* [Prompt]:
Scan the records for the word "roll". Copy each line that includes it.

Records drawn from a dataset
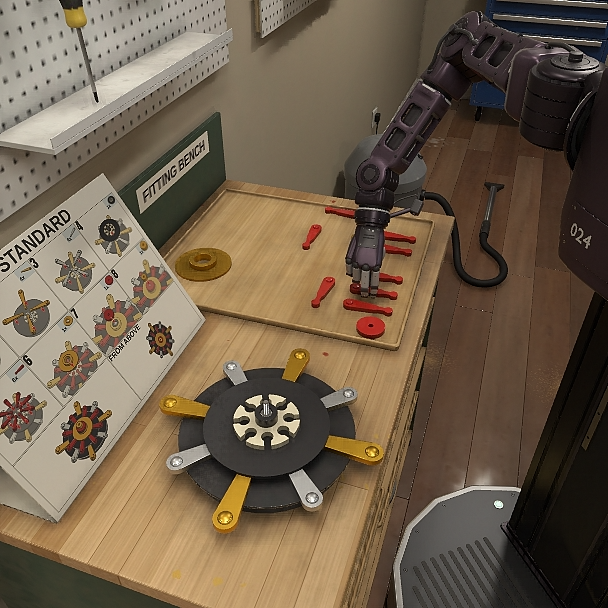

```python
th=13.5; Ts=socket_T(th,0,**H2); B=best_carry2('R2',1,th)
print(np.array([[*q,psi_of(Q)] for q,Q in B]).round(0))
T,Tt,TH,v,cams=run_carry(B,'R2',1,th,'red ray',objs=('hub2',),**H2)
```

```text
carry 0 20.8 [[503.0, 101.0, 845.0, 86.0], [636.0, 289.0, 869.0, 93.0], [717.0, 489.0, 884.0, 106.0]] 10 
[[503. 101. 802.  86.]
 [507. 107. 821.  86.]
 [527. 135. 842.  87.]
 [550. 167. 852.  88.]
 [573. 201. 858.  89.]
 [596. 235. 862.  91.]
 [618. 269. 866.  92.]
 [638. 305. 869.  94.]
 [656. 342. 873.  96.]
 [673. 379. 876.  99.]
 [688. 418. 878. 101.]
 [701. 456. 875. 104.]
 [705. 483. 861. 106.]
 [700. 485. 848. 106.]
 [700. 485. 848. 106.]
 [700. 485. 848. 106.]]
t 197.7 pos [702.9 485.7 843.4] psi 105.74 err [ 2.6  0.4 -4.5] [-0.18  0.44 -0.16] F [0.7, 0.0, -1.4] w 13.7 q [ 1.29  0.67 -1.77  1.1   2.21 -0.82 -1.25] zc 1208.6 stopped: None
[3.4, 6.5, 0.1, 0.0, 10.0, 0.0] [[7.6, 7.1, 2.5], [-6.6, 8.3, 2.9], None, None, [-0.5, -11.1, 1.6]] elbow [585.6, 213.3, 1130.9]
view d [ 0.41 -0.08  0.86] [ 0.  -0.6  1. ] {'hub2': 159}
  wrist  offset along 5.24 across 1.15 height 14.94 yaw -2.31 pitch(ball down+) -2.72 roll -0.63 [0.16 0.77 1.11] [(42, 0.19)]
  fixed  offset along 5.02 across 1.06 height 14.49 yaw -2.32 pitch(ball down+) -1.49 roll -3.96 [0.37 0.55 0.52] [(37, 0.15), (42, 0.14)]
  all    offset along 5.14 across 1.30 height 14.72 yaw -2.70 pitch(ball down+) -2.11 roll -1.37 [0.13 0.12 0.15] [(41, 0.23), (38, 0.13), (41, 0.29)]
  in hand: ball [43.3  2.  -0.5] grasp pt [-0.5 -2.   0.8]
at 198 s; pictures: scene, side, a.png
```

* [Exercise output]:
  wrist  offset along 5.24 across 1.15 height 14.94 yaw -2.31 pitch(ball down+) -2.72 roll -0.63 [0.16 0.77 1.11] [(42, 0.19)]
  fixed  offset along 5.02 across 1.06 height 14.49 yaw -2.32 pitch(ball down+) -1.49 roll -3.96 [0.37 0.55 0.52] [(37, 0.15), (42, 0.14)]
  all    offset along 5.14 across 1.30 height 14.72 yaw -2.70 pitch(ball down+) -2.11 roll -1.37 [0.13 0.12 0.15] [(41, 0.23), (38, 0.13), (41, 0.29)]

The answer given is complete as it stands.